DPRD Jabar: Larangan Siswa Bawa Kendaraan Lebih Cocok Diterapkan di Wilayah Perkotaan

DPRD Jabar: Larangan Siswa Bawa Kendaraan Lebih Cocok Diterapkan di Wilayah Perkotaan

Bima Bagaskara - detikJabar
Sabtu, 01 Nov 2025 16:30 WIB
Wakil Ketua DPRD Jabar Ono Surono.
Wakil Ketua DPRD Jabar Ono Surono. (Foto: Anindyadevi Aurellia/detikJabar)
Bandung -

Kebijakan Pemerintah Provinsi Jawa Barat yang melarang peserta didik membawa dan mengendarai kendaraan pribadi ke sekolah mulai menuai tanggapan dari berbagai pihak.

Aturan yang tertuang dalam Surat Edaran Gubernur Jawa Barat Nomor 45/PK.03.03/KESRA itu menjadi bagian dari langkah pembangunan pendidikan menuju terwujudnya Gapura Panca Waluya.

Namun di mata DPRD Jawa Barat, penerapan aturan tersebut sebaiknya dilakukan secara bertahap dan menyesuaikan dengan kondisi tiap daerah.

SCROLL TO CONTINUE WITH CONTENT

Wakil Ketua DPRD Jabar, Ono Surono, menilai kebijakan ini akan lebih efektif jika diterapkan di wilayah perkotaan, di mana jarak antara tempat tinggal siswa dan sekolah relatif dekat serta memiliki fasilitas pendukung yang memadai.

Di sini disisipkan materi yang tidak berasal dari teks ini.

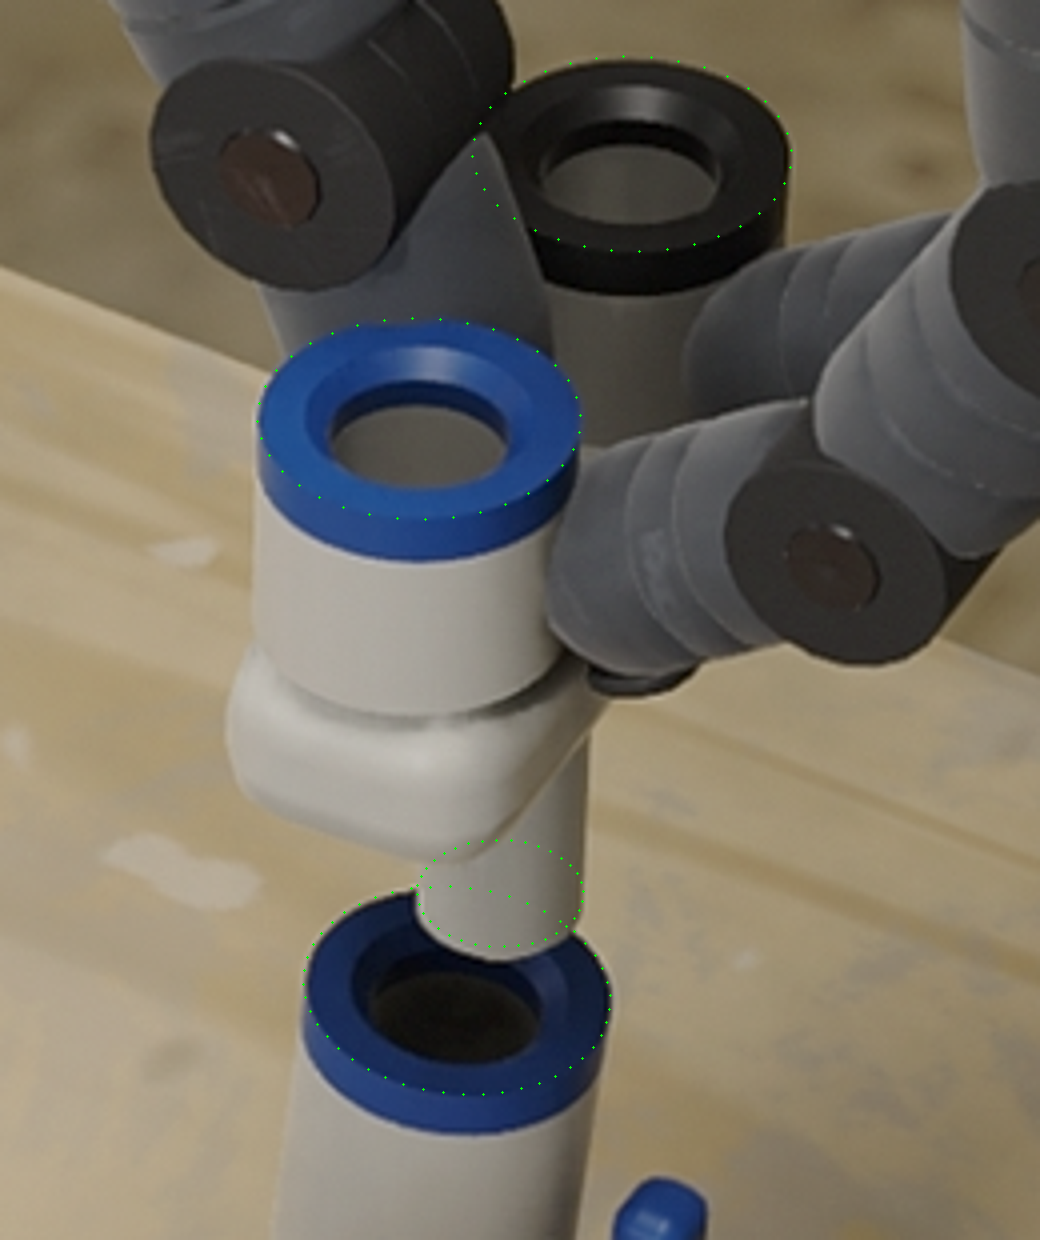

"Tentunya kebijakan itu harus didasari oleh berbagai pertimbangan. Pertama, dari sisi jarak, maka yang disampaikan gubernur cukup bagus yaitu jarak yang dekat diprioritaskan jalan kaki," ujar Ono saat dihubungi, Sabtu (1/11/2025).

ADVERTISEMENT

Menurut Ono, di kawasan perkotaan seperti Bandung, Bekasi, atau Depok, sistem zonasi sekolah sudah cukup mendukung penerapan larangan ini. Siswa umumnya bersekolah di radius yang masih bisa ditempuh dengan berjalan kaki atau bersepeda.

"Kalau wilayah kota dengan zonasi itu bisa ditempuh. Tinggal dilihat sekolah dengan radius berapa kilometer itu diharapkan bisa menggunakan sepeda atau jalan kaki," ujarnya.

Selain jarak, kebijakan ini juga dinilai penting untuk menekan kebiasaan pelajar yang berkendara tanpa surat izin mengemudi (SIM). Menurutnya, keselamatan pelajar menjadi alasan utama mengapa kebijakan ini perlu dijalankan, meski dengan ukuran yang jelas.

"Penggunaan kendaraan itu banyak sebelumnya digunakan siswa yang belum memiliki SIM. Jadi menurut saya aturan ini bisa diterapkan tapi nanti dihitung jaraknya. Kalau misalnya 1 kilometer masih cukup wajar, atau dari sisi waktu tempuh 30 menit dengan jalan kaki. Jadi kita punya ukuran yang jelas," jelasnya.

Ono juga menyebut, rencana pemerintah untuk berkoordinasi dengan Dinas Bina Marga dalam penyediaan trotoar aman dan nyaman bagi pelajar adalah langkah yang tepat. Fasilitas pendukung seperti itu menjadi syarat mutlak jika kebijakan ingin benar-benar berjalan efektif di kawasan perkotaan.

"Paling tidak kalau bicara akan disiapkan trotoar hingga instalasi air minum, itu konsep untuk perkotaan," katanya.

Namun, Ono mengingatkan bahwa aturan ini belum tentu bisa diterapkan secara merata di seluruh Jawa Barat. Ia menilai masih banyak daerah yang memiliki kondisi geografis berbeda, seperti Indramayu, Cirebon, Cianjur, dan Sukabumi, di mana jarak antara rumah dan sekolah bisa mencapai beberapa kilometer dan akses angkutan umum masih terbatas.

"Saya yakin untuk wilayah tertentu kebijakannya tidak berlaku secara umum. Ada kekhususan di daerah yang tidak ada angkutan dan sekolahnya jauh. Saya yakin mereka masih bisa menggunakan kendaraan," katanya.

Ia menambahkan, akan tidak manusiawi jika siswa di daerah terpencil dipaksa berjalan kaki hingga lima kilometer untuk sampai ke sekolah. Karena itu, pemerintah perlu membuat mekanisme penerapan yang fleksibel dan adil.

"Untuk daerah terpencil tidak diterapkan pola itu. Kalau misalnya sampai lima kilometer, kasihan juga anaknya harus berangkat jam berapa dengan masuk sekolah setengah tujuh," tutup Ono.